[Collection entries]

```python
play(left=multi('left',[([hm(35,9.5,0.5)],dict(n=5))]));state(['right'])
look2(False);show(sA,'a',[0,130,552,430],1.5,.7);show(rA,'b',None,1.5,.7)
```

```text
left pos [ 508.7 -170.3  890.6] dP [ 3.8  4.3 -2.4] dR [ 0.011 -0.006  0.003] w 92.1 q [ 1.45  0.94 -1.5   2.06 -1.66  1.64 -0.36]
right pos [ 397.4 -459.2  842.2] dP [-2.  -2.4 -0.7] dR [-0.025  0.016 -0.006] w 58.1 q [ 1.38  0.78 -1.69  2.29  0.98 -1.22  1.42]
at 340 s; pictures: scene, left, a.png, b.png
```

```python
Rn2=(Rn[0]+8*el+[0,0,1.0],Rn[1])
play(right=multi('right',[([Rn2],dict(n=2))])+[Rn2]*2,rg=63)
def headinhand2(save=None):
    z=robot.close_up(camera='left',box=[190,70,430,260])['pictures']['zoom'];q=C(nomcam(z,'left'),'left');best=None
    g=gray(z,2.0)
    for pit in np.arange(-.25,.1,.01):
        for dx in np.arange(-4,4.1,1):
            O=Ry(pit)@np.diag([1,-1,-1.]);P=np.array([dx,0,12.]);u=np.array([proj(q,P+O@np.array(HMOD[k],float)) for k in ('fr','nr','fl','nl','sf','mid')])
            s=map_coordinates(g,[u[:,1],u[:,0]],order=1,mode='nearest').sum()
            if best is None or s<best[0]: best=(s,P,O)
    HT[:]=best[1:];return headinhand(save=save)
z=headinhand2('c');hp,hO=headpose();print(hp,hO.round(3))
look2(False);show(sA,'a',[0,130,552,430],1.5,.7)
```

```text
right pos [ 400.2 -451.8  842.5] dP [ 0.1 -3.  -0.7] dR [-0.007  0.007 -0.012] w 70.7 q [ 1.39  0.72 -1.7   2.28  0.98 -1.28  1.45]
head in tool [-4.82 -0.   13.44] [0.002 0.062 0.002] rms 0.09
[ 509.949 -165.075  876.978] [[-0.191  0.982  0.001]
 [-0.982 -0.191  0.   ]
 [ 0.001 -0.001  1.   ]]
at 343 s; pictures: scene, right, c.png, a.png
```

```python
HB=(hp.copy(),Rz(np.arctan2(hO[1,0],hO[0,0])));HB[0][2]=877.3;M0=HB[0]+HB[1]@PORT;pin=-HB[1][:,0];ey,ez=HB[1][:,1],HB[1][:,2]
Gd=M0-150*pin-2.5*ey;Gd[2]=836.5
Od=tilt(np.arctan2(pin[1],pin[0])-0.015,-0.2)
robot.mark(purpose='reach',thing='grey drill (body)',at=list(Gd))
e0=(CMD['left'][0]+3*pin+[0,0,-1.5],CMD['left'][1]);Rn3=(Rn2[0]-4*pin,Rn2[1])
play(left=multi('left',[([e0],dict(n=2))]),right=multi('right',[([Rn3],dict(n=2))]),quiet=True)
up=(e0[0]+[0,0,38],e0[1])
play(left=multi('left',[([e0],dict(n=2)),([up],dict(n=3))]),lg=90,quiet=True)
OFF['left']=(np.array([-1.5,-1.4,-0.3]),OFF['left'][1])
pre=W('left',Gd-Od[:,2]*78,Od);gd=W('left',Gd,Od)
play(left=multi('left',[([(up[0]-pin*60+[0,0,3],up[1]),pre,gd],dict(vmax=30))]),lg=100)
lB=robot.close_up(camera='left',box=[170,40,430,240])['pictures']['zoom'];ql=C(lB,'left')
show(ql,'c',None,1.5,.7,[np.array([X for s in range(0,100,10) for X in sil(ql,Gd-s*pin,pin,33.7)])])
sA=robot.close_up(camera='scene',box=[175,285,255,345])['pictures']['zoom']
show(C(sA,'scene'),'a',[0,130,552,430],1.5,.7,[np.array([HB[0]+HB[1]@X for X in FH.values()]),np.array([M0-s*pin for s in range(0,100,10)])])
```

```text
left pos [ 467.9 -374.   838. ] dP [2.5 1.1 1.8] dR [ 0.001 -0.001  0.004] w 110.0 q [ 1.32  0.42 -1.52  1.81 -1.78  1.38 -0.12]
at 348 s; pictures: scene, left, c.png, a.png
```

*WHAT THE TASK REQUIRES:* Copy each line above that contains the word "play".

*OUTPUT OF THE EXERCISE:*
play(left=multi('left',[([hm(35,9.5,0.5)],dict(n=5))]));state(['right'])
play(right=multi('right',[([Rn2],dict(n=2))])+[Rn2]*2,rg=63)
play(left=multi('left',[([e0],dict(n=2))]),right=multi('right',[([Rn3],dict(n=2))]),quiet=True)
play(left=multi('left',[([e0],dict(n=2)),([up],dict(n=3))]),lg=90,quiet=True)
play(left=multi('left',[([(up[0]-pin*60+[0,0,3],up[1]),pre,gd],dict(vmax=30))]),lg=100)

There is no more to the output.